Homework 4

[Note: this webpage last modified Wednesday, 02-Mar-2011 09:15:57 EST]

This homework assignment is due before class starts on Tuesday, March 1. Your solutions should be explained in complete sentences such that your classmates will understand the solution (and can verify your proofs are correct) even if they have not solved the problems themselves.

  1. HW Polices.

    1. Type your HW (in word, latex, text file, etc.) and send to me by email.

    2. Do NOT share electronically. You must type your own solutions. You can discuss the problems with each other, but you may only discuss them. You may not write out solutions together.

    3. You MAY NOT search the Internet, textbooks, etc. for solutions to the problems. The following are the ONLY sources of information that you may use in solving the problems: the textbook for this course, wikipedia articles on basic math/probability/etc., and mathematical review material at the following MIT opencourseware page: 6.042J / 18.062J Mathematics for Computer Science, Fall 2005. You may discuss the problems with each other and with myself, but must obey the previous item in doing so.

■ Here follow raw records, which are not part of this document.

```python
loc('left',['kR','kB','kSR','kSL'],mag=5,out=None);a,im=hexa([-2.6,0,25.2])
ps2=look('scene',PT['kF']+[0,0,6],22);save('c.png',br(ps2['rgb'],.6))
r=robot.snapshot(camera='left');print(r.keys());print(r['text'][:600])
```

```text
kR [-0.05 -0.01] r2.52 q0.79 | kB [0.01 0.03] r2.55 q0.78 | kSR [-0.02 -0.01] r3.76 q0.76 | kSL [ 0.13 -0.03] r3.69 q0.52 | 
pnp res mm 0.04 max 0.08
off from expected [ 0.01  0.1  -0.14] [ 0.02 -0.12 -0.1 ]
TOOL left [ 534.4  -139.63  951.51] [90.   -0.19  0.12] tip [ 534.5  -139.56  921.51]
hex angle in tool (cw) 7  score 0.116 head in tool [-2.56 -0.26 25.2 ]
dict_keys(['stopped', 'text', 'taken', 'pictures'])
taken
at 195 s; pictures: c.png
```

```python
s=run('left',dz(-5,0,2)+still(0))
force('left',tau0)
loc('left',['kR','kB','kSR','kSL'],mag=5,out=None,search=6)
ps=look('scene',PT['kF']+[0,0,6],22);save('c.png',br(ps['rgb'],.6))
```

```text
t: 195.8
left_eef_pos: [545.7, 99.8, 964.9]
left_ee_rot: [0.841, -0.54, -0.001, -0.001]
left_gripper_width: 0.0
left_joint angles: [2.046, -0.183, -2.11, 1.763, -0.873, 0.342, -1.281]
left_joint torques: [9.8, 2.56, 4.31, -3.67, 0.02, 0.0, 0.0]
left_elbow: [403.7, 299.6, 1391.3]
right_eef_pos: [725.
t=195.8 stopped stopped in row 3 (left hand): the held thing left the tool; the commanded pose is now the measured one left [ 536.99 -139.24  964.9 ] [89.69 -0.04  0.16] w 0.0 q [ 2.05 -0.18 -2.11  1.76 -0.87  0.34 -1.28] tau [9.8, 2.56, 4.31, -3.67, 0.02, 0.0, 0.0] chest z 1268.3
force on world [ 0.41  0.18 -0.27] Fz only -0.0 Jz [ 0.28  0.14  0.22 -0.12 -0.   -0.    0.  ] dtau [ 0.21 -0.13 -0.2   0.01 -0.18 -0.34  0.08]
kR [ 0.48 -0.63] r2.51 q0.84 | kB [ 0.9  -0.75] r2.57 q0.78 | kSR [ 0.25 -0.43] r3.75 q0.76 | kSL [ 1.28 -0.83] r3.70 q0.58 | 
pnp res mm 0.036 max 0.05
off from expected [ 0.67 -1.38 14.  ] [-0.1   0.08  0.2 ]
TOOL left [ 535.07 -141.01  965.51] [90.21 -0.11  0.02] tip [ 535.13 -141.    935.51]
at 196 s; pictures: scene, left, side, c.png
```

      If you do find the solution in one of these three sources, you still MUST cite the source in your document.

      You may use NOTHING ELSE that is online or other textbooks.

    4. You MAY NOT copy word-for-word from any source, even the three you are allowed to consult. If you feel it is necessary, you should put the quotation in quotes and provide a reference/citation.

  2. (-2 points if left blank) List who you collaborated with on this assignment, "none" if none.

  3. (6 Points) Let Quasi-P be the set of languages that can be solved by a deterministic Turing machine in time 2(log n)O(1). For example, time nlog n or n(log n)3. Let Quasi-NP be the set of languages that can be solved by a nondeterministic algorithm that runs in time 2(log n)O(1), that is they have verifiers that take a certificate of that size and run in that amount of time.

    Show that if P=NP then Quasi-P = Quasi-NP.

    Hint: Quasi-P is contained in Quasi-NP "obviously" (but if it is not obvious to you, you should convince yourself why). To show that Quasi-NP is contained in Quasi-P, start with a language L in Quasi-NP and show that it can be solved in Quasi-P. You will need to use the assumption that P=NP somehow; the trick is to use a "padding trick" like the one used to prove the nondeterministic time hierarchy theorem.

  4. (4 Points) Pick your favorite programming language, and write a program to solve both the 2-coloring and 3-coloring problems on undirected graphs. You should represent the graph as an adjacency matrix.

    2-coloring can be solved in polynomial time with the following algorithm. Choose one of the vertices to color red. All of its neighbors must be black. Each of the neighbors of those must be red. Etc. If at any time you run into a conflict (trying to color a node red that is already black, or vice versa), then the graph is not 2-colorable.

    For both your 2-coloring and 3-coloring algorithms, the program should output either "not 2/3-colorable" or output a 2/3-coloring.

    You should send your program as a separate file attached to your email. You should also answer the following question. What is the largest graph size that your 2-coloring algorithm can solve in less than 10 seconds? What about your 3-coloring algorithm?

    Extra credit. I will count the following as extra credit if you do it. Write programs to solve both the shortest-path and longest-path problems. The shortest path problem takes as input a graph and 2 vertices s and t, and produces the shortest path between s and t. The longest path problem asks for the longest simple path (no cycles on the path) between s and t. You should solve the shortest path problem using an efficient algorithm (e.g., DFS or BFS). The longest path problem is NP-hard, so you should use the "try all possibilities" algorithm for this one. This is due Tuesday, March 15. Even if you did turn in correct answers for 2/3 coloring, you can do this for extra credit if you want to.